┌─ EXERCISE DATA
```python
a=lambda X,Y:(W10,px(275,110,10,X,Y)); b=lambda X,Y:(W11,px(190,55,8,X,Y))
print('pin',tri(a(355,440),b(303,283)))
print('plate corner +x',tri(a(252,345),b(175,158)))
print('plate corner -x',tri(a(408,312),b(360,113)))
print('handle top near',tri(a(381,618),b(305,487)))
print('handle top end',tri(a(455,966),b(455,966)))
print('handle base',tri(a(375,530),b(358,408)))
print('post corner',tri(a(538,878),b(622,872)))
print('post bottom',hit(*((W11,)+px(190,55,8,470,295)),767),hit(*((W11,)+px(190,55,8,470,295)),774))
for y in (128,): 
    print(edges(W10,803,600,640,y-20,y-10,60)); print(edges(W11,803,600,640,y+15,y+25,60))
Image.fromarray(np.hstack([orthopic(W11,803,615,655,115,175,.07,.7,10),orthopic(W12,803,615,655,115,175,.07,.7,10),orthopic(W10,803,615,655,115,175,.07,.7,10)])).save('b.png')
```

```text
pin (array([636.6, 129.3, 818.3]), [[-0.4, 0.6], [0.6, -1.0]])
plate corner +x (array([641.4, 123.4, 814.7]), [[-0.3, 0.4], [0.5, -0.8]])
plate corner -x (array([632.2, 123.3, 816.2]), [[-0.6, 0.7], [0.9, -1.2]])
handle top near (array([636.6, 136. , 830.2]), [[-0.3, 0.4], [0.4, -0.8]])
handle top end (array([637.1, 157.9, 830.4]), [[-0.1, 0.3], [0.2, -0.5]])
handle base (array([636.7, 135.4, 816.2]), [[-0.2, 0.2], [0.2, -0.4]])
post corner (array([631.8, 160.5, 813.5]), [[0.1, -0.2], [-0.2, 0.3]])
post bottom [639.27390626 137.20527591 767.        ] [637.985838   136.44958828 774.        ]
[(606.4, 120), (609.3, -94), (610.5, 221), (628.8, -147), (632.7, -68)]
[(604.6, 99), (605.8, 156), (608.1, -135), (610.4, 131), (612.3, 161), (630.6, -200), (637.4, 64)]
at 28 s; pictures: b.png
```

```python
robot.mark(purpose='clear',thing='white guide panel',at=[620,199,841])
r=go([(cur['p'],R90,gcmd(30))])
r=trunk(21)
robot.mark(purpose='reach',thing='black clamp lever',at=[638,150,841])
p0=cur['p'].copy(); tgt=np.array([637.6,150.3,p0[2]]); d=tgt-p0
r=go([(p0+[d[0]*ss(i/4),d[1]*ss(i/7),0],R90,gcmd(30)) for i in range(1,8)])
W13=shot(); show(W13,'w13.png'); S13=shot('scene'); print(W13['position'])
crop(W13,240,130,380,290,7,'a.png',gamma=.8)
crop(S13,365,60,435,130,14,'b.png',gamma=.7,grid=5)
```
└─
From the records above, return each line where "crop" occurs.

crop(W13,240,130,380,290,7,'a.png',gamma=.8)
crop(S13,365,60,435,130,14,'b.png',gamma=.7,grid=5)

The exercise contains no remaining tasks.